Por isso, ela adquiriu precocemente uma universalidade, expandindo-se por diversos campos do conhecimento e na direção de outros meios culturais.
No Brasil, a psicanálise aportou pelas mãos de Juliano Moreira, fundador da moderna psiquiatria brasileira em meados de 1912. Hoje a psicanálise entre nós está voltada também para o estudo das questões raciais, no que se nota carência de material de pesquisas e análise. A propósito, o Departamento de Psicanálise do Instituto Sedes Sapientiae faz uma reflexão do que nos trouxe ao Brasil de hoje. Afinal, em que contexto estamos imersos e quais questões nos atravessam? Como explicar a cruel tendência de invisibilizar e subjugar, por meio do ideal da brancura, o não branco? Como tratar a questão do racismo no Brasil, que perdura e se agarra a um passado escravagista que recobre nosso tecido social, resistindo aos humores do tempo?

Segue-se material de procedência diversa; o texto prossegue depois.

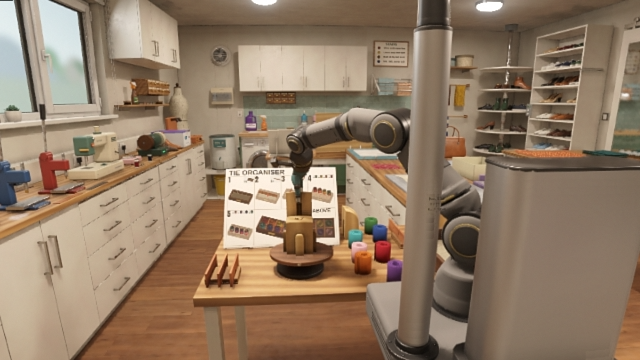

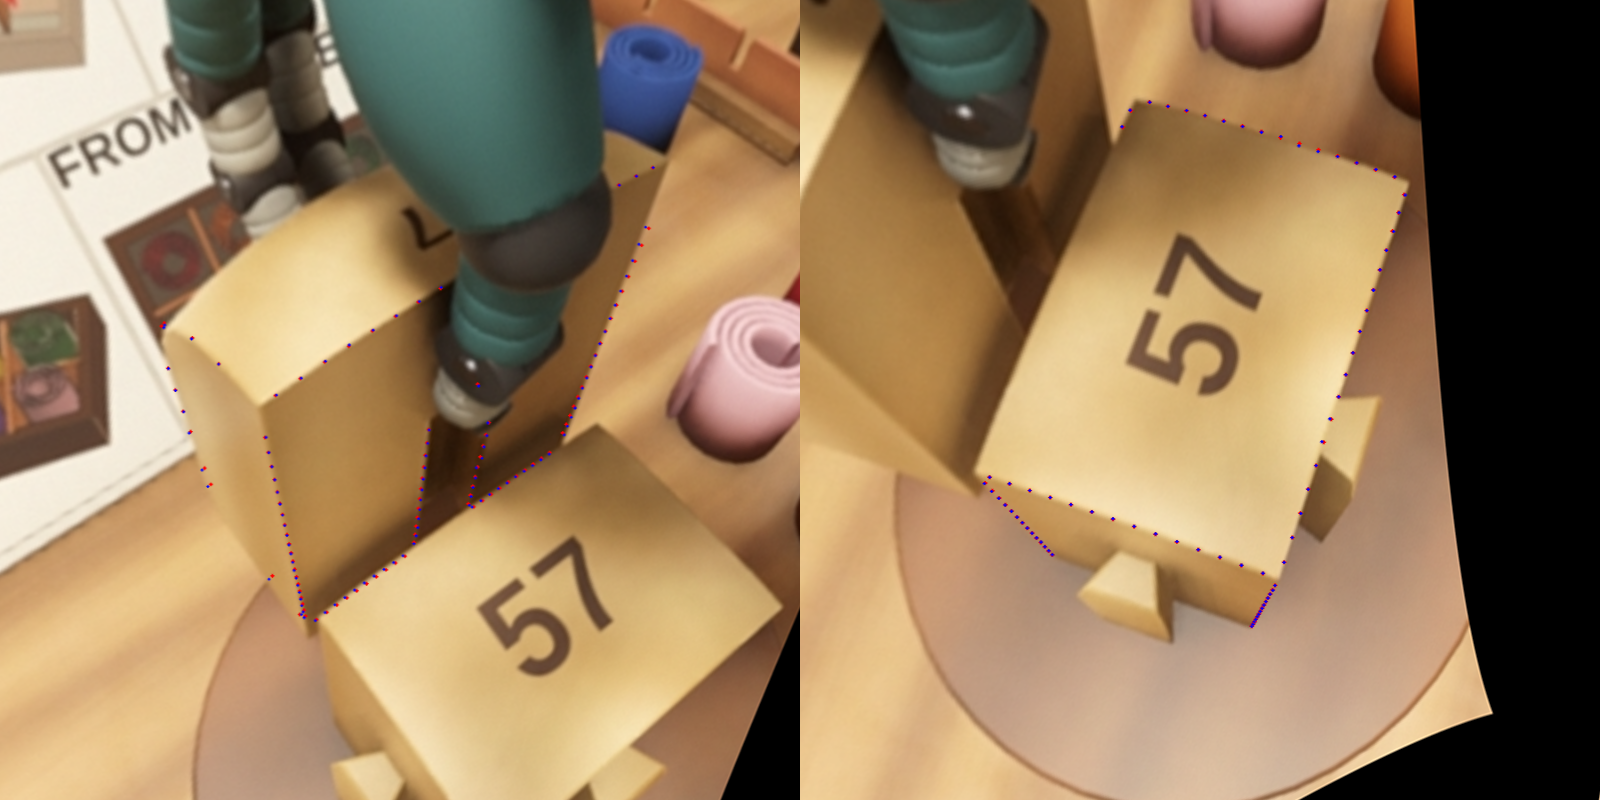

Só há pouco tempo, a psicanálise passou a tomar as questões históricas e sociais como objetos de estudo. Por isso, ainda temos poucos trabalhos sobre o tema do racismo, e ainda assim, muito pontuais, uma vez que o racismo de cada lugar do mundo é um racismo. Recentemente, li o livro Americanah, da escritora nigeriana Chimamanda Ngozi Adichie. A autora é uma mulher nigeriana que vai estudar nos Estados Unidos e acaba construindo uma carreira por lá. Para ela, a questão racial não existia. Não havia essa coisa de divisão de raças, pois na Nigéria todo mundo é negro. Então, ela chega a um país onde o racismo tem raízes antigas, mas permanece velado. As pessoas diziam que ela era bonita de um “jeito diferente”, ou usavam adjetivos exagerados para referir-se às pessoas negras, por exemplo, em vez de dizerem que uma mulher negra havia chegado, diziam que uma mulher maravilhosa acabara de chegar, na tentativa, bem-intencionada (mas não tanto) de fazer desaparecer a cor da pele, de fazer desaparecer a diferença de estar no mundo, num corpo de pele branca e num corpo de pele negra.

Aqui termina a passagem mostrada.